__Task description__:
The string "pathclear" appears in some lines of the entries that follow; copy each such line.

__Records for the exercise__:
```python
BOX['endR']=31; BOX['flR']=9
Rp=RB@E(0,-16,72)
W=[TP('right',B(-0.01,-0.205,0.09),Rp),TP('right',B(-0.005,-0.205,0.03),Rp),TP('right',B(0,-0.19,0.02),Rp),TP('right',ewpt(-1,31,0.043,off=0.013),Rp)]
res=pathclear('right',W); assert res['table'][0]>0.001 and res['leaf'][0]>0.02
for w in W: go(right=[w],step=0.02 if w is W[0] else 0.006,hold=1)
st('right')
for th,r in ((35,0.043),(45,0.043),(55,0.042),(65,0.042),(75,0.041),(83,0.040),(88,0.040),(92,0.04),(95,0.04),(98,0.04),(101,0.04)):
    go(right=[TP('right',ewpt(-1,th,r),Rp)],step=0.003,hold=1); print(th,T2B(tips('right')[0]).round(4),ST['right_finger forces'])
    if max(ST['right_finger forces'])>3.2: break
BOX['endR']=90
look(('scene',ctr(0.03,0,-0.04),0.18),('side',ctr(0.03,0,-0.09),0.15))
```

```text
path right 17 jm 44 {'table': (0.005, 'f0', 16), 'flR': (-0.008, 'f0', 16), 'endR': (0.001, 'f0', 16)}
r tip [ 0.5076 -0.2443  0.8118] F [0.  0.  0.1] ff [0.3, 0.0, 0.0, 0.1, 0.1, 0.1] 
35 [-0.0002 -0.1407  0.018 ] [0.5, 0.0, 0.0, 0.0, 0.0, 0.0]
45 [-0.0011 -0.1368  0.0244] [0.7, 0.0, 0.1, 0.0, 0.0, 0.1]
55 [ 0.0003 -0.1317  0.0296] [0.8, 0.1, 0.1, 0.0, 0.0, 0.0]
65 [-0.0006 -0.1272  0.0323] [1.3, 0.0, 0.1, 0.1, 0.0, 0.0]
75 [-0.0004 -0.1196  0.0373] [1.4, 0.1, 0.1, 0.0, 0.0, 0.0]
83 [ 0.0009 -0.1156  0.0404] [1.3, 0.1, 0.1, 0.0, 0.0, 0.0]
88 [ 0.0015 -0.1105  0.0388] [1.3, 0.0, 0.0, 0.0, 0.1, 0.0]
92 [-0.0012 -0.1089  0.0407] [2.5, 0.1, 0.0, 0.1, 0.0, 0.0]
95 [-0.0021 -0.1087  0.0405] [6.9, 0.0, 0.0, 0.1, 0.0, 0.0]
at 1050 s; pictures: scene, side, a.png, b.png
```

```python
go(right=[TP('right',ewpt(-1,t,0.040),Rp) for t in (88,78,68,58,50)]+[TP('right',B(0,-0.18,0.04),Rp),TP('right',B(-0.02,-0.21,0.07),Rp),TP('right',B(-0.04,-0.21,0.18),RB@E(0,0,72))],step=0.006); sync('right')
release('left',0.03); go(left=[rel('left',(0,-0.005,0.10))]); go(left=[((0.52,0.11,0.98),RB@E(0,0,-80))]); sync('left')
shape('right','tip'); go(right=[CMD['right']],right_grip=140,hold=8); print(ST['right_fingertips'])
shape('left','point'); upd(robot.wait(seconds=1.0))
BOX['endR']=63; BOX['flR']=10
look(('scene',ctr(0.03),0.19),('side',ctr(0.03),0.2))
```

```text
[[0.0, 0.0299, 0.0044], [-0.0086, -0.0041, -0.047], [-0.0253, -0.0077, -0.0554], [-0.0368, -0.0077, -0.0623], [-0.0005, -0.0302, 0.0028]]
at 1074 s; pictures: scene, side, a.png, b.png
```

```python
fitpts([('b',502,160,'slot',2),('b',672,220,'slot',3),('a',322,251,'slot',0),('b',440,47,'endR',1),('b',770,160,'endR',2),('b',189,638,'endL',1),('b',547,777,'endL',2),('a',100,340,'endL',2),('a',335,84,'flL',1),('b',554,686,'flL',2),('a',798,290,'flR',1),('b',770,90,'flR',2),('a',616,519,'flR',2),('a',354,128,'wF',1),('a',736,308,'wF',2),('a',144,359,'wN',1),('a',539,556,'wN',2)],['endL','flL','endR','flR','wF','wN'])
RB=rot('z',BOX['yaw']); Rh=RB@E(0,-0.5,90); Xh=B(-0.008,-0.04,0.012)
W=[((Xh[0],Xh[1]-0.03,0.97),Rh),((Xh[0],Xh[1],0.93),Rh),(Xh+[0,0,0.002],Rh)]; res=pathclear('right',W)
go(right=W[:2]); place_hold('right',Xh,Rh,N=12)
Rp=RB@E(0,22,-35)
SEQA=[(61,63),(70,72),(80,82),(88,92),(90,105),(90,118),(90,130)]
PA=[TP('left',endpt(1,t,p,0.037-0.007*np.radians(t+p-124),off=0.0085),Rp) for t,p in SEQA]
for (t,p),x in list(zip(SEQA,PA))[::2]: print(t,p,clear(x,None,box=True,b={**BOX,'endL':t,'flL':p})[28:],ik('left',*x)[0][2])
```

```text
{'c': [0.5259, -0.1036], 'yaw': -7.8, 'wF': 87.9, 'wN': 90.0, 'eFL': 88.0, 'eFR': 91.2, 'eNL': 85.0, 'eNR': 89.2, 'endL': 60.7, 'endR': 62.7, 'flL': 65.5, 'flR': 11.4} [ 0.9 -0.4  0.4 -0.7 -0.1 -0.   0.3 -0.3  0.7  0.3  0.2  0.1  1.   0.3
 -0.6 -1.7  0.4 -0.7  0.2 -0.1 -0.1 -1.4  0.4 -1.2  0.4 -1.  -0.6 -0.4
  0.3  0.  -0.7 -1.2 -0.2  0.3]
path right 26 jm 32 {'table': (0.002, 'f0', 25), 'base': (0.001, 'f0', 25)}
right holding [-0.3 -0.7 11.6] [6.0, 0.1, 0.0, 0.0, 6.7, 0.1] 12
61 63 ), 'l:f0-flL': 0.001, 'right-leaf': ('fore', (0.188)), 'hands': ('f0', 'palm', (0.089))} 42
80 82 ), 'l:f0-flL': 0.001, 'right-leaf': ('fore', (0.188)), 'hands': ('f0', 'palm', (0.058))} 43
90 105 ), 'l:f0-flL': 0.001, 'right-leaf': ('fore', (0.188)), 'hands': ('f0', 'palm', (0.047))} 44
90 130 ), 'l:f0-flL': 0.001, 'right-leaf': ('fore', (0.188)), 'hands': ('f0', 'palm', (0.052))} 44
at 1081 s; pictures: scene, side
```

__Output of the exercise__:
res=pathclear('right',W); assert res['table'][0]>0.001 and res['leaf'][0]>0.02
W=[((Xh[0],Xh[1]-0.03,0.97),Rh),((Xh[0],Xh[1],0.93),Rh),(Xh+[0,0,0.002],Rh)]; res=pathclear('right',W)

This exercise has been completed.